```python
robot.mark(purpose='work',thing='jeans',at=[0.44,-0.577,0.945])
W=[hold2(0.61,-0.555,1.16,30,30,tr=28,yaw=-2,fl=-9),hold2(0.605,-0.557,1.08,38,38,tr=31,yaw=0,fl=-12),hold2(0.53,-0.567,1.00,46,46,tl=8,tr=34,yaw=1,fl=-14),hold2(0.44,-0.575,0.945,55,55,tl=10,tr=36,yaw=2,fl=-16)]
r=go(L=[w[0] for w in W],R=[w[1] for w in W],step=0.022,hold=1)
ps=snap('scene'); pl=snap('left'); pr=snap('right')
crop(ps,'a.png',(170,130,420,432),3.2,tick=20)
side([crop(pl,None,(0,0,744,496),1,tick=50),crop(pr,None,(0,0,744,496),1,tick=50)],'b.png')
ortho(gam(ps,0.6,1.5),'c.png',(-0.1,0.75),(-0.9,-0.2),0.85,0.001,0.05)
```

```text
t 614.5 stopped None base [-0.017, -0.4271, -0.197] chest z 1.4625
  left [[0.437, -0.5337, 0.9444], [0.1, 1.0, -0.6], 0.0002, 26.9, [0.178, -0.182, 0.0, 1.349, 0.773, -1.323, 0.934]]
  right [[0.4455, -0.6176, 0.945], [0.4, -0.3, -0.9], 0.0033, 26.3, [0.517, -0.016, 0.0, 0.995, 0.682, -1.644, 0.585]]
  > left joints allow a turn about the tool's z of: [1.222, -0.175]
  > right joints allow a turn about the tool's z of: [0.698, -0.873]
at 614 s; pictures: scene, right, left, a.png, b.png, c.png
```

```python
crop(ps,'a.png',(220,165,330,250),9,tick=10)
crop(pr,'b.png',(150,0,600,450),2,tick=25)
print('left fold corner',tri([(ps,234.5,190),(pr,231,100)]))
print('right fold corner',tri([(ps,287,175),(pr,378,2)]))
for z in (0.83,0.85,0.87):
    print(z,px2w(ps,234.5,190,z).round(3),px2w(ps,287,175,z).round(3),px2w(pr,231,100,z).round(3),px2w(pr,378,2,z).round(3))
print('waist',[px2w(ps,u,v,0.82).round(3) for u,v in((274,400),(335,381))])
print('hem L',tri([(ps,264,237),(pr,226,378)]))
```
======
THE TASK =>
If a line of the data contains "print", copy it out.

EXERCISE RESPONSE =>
print('left fold corner',tri([(ps,234.5,190),(pr,231,100)]))
print('right fold corner',tri([(ps,287,175),(pr,378,2)]))
    print(z,px2w(ps,234.5,190,z).round(3),px2w(ps,287,175,z).round(3),px2w(pr,231,100,z).round(3),px2w(pr,378,2,z).round(3))
print('waist',[px2w(ps,u,v,0.82).round(3) for u,v in((274,400),(335,381))])
print('hem L',tri([(ps,264,237),(pr,226,378)]))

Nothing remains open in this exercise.